Someone called Cornelis Simon Meijer, apparently. It transpires that Meijer was tired of trigonometric functions, gamma functions, step functions and Bessel functions being different things, and invented a function which had all of them as special cases. To my unmitigated horror, it looked like this:
No standard Python libraries had an implementation of Meijer’s G-function. There was a non-standard library that had it, but it wasn’t optimized for runtime, which would be relevant when applying it to every row of a dataset. Also, I fundamentally didn’t get what this thing was or what it did, which meant I wouldn’t be able to fix it when it inevitably failed.
In other words, as I saw it, I had exactly two options:
Use a random library I don’t trust to compute a function I don’t understand, let it chew up arbitrary runtime, and pray it doesn’t break.

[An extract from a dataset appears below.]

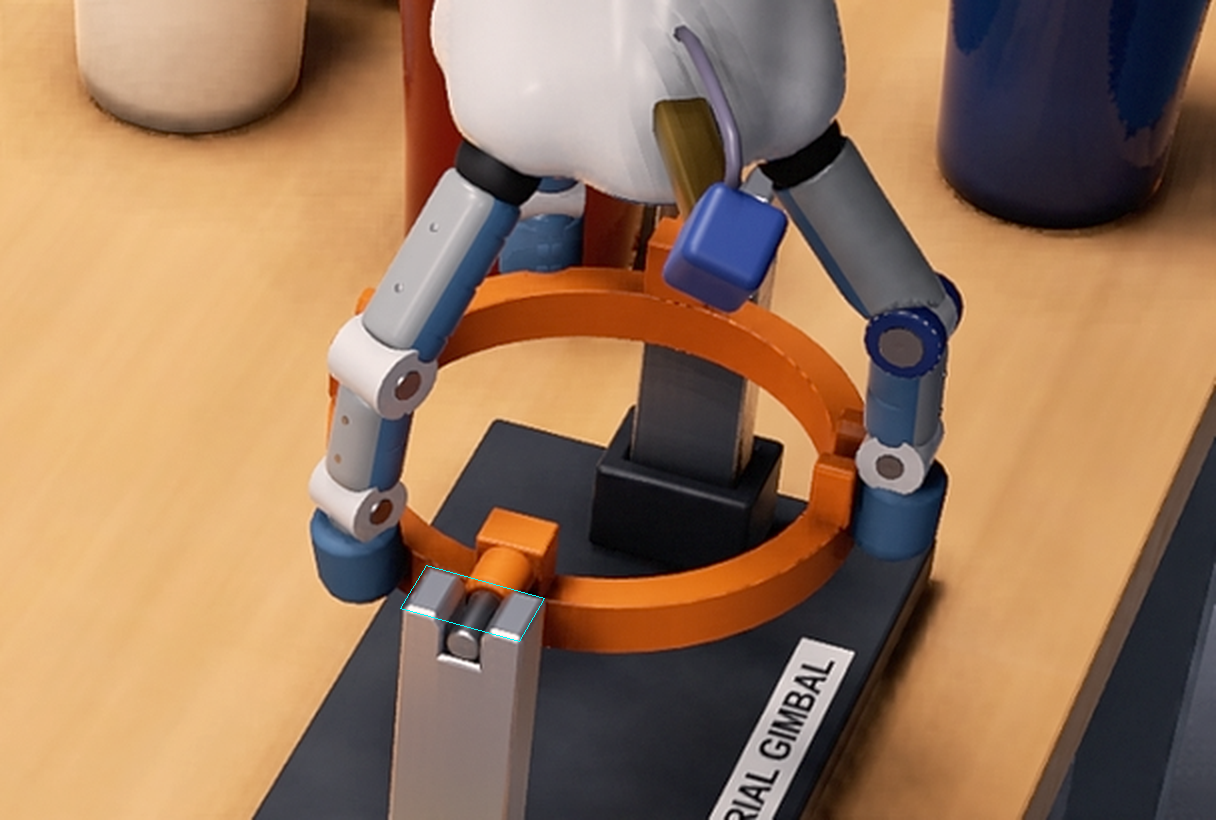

Spend weeks I can’t spare studying an entire field of mathematics in which I have no interest, preferably to the point of being able to efficiently implement the above monstrosity myself.
Interlude: two more alternatives
The standard Hero’s Journey places “refusal of the call” near the start of the narrative. This is because heroes are fools afflicted by the sunk cost fallacy; a reasonable protagonist contemplates giving up at every difficulty, not merely the first. Accordingly, when faced with such a choice, I took the ever-present option 0:
0. Try really hard to think of a way to avoid dealing with the problem.
To that end . . .
Alternative D: If the problem is your presence in the market, just leave the market alone for a few days. When you come back, there’ll be an unbiased list of auctions you had nothing to do with. And yes, this would give us enough data to model; these auctions happened to be very frequent, and each of them contained a lot abundance of lots.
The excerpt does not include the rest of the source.